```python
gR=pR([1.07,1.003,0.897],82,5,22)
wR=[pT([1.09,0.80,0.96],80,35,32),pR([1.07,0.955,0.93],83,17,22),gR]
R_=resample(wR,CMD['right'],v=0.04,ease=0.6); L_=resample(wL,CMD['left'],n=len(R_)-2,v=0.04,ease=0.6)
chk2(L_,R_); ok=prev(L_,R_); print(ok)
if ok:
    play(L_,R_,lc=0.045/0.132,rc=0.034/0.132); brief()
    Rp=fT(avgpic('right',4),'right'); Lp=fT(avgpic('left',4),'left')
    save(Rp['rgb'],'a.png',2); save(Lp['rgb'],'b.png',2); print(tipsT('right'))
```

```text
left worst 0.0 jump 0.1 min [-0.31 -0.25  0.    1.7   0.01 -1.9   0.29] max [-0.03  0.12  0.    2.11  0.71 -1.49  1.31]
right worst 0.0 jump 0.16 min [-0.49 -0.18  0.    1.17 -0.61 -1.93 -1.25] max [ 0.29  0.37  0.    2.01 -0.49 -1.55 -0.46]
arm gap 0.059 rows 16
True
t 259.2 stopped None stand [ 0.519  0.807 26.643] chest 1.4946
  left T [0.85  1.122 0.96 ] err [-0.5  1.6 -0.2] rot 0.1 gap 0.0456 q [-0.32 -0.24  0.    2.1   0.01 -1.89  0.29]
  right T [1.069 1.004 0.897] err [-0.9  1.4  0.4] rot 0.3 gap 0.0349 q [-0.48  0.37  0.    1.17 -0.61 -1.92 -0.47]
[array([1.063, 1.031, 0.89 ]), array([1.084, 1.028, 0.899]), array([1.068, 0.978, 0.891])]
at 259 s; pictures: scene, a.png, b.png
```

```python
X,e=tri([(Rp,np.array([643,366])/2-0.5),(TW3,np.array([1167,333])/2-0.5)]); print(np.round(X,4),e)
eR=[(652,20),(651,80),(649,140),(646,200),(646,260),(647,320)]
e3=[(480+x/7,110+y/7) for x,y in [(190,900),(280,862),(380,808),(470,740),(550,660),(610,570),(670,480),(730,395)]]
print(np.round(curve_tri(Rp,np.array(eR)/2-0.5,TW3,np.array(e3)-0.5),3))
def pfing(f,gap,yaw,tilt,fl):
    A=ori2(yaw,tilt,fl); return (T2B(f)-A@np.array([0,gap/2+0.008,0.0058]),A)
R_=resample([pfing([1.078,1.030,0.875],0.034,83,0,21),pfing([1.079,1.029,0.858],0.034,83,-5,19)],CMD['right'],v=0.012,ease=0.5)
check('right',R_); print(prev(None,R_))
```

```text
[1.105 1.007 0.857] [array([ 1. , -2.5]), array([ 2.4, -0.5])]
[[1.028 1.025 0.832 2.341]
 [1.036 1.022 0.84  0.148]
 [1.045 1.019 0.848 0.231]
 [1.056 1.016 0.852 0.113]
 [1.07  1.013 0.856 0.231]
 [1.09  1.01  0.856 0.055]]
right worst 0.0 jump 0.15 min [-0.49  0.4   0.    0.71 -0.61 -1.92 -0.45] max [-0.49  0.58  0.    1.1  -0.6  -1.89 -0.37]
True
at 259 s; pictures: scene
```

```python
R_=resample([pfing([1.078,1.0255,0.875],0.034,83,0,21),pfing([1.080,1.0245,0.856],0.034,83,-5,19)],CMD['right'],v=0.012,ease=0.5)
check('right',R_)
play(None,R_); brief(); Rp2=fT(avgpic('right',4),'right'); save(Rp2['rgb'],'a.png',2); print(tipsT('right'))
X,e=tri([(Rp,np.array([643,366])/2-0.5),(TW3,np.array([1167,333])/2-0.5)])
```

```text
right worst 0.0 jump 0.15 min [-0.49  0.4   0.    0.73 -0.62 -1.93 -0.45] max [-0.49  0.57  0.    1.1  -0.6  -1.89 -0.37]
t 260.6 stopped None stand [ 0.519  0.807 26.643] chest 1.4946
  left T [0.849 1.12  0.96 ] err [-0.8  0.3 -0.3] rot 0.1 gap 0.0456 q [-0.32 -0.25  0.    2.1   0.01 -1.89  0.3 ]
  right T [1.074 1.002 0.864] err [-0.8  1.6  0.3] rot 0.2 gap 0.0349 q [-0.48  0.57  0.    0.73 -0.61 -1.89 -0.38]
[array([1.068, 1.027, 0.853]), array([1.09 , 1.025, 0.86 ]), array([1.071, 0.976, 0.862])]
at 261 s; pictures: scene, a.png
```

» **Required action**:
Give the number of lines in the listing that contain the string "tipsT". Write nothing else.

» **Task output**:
2